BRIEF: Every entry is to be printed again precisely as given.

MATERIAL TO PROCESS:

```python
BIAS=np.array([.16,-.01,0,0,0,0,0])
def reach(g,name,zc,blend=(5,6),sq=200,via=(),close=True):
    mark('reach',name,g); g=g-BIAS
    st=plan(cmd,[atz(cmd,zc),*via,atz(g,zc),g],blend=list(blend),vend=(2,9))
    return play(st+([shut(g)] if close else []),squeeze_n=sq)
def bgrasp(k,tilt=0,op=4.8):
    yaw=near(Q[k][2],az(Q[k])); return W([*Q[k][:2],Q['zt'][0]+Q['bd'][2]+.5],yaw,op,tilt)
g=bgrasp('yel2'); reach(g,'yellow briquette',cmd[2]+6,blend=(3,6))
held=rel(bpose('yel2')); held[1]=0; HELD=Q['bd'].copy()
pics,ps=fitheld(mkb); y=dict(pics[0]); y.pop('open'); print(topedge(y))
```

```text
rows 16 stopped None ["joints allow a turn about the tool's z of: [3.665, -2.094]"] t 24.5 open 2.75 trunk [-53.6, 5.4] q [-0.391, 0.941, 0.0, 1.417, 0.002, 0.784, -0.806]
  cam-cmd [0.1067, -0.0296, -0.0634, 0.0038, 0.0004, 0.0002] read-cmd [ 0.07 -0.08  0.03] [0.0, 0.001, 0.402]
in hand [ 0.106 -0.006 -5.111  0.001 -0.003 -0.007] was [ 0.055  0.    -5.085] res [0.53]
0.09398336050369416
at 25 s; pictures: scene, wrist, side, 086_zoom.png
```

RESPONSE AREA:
```python
BIAS=np.array([.16,-.01,0,0,0,0,0])
def reach(g,name,zc,blend=(5,6),sq=200,via=(),close=True):
    mark('reach',name,g); g=g-BIAS
    st=plan(cmd,[atz(cmd,zc),*via,atz(g,zc),g],blend=list(blend),vend=(2,9))
    return play(st+([shut(g)] if close else []),squeeze_n=sq)
def bgrasp(k,tilt=0,op=4.8):
    yaw=near(Q[k][2],az(Q[k])); return W([*Q[k][:2],Q['zt'][0]+Q['bd'][2]+.5],yaw,op,tilt)
g=bgrasp('yel2'); reach(g,'yellow briquette',cmd[2]+6,blend=(3,6))
held=rel(bpose('yel2')); held[1]=0; HELD=Q['bd'].copy()
pics,ps=fitheld(mkb); y=dict(pics[0]); y.pop('open'); print(topedge(y))
```

```text
rows 16 stopped None ["joints allow a turn about the tool's z of: [3.665, -2.094]"] t 24.5 open 2.75 trunk [-53.6, 5.4] q [-0.391, 0.941, 0.0, 1.417, 0.002, 0.784, -0.806]
  cam-cmd [0.1067, -0.0296, -0.0634, 0.0038, 0.0004, 0.0002] read-cmd [ 0.07 -0.08  0.03] [0.0, 0.001, 0.402]
in hand [ 0.106 -0.006 -5.111  0.001 -0.003 -0.007] was [ 0.055  0.    -5.085] res [0.53]
0.09398336050369416
at 25 s; pictures: scene, wrist, side, 086_zoom.png
```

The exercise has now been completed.